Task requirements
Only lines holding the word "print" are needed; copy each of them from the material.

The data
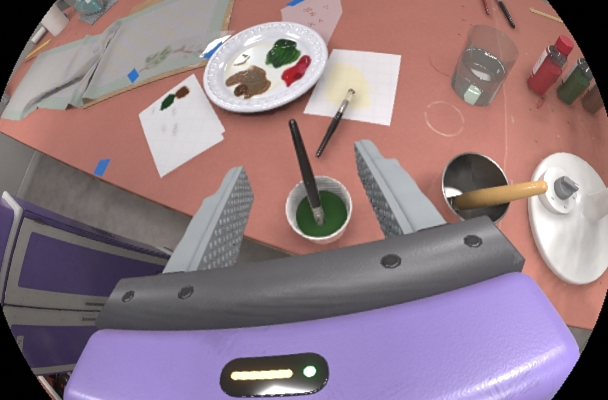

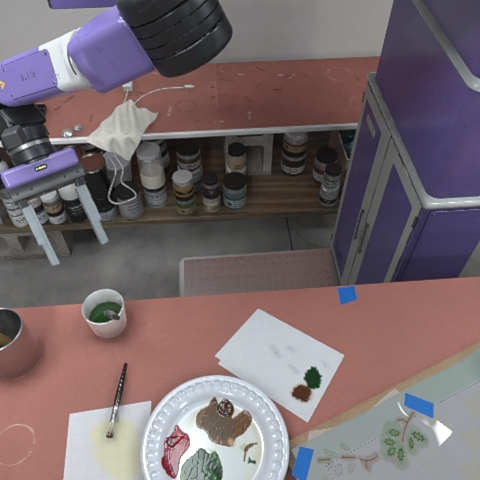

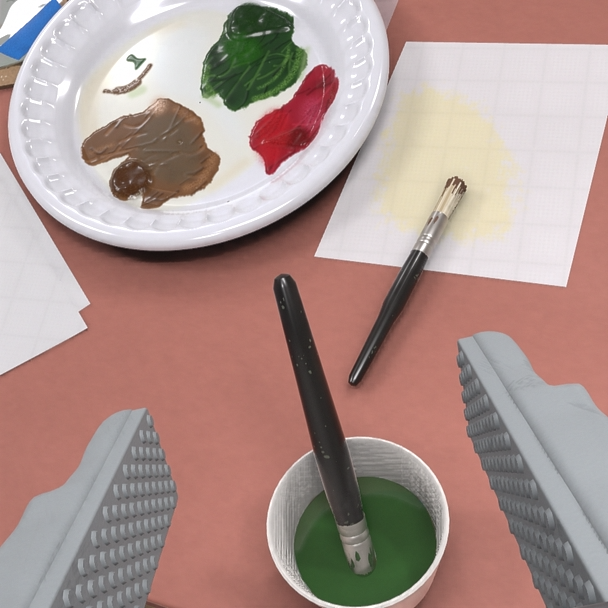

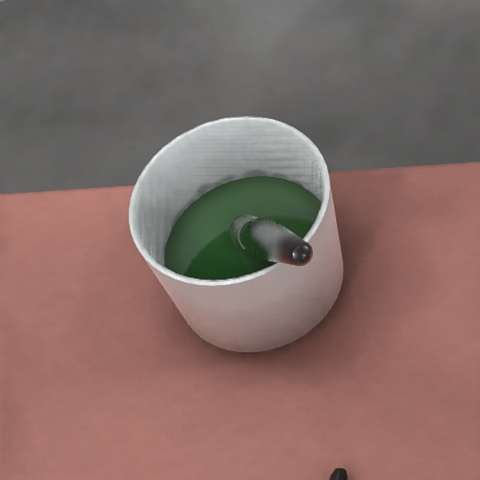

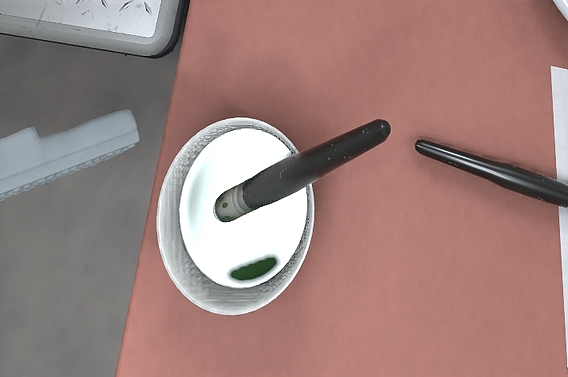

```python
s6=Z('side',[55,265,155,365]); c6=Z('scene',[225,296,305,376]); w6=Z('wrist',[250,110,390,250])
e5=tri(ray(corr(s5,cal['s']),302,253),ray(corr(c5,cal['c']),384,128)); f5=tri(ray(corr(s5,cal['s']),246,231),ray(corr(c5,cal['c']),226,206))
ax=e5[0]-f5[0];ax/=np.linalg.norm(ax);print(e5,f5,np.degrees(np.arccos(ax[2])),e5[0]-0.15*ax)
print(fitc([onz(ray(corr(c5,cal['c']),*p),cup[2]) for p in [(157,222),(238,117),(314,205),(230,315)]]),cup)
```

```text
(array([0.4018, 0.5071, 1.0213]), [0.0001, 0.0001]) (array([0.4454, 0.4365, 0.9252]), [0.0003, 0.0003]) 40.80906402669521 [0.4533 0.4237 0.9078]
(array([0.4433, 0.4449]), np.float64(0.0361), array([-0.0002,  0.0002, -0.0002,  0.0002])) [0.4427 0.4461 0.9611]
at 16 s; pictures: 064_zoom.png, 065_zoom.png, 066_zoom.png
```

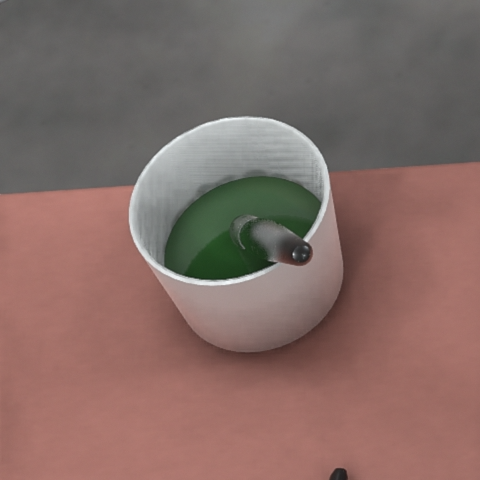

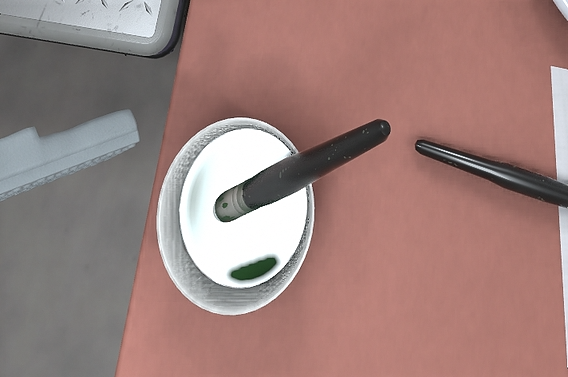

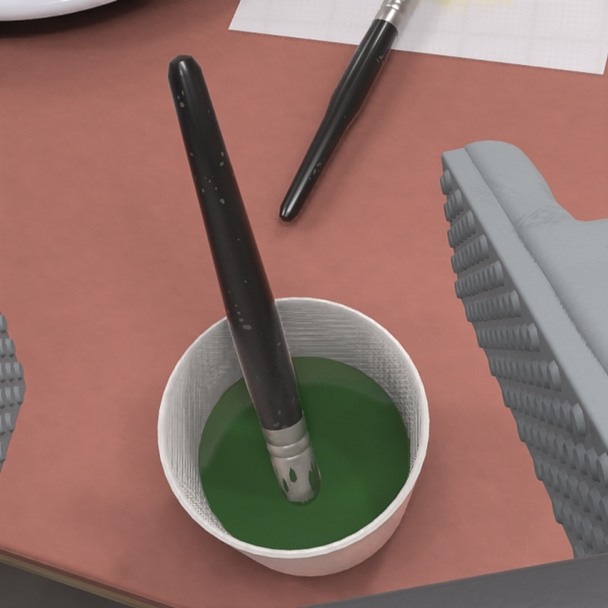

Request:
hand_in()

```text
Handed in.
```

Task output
ax=e5[0]-f5[0];ax/=np.linalg.norm(ax);print(e5,f5,np.degrees(np.arccos(ax[2])),e5[0]-0.15*ax)
print(fitc([onz(ray(corr(c5,cal['c']),*p),cup[2]) for p in [(157,222),(238,117),(314,205),(230,315)]]),cup)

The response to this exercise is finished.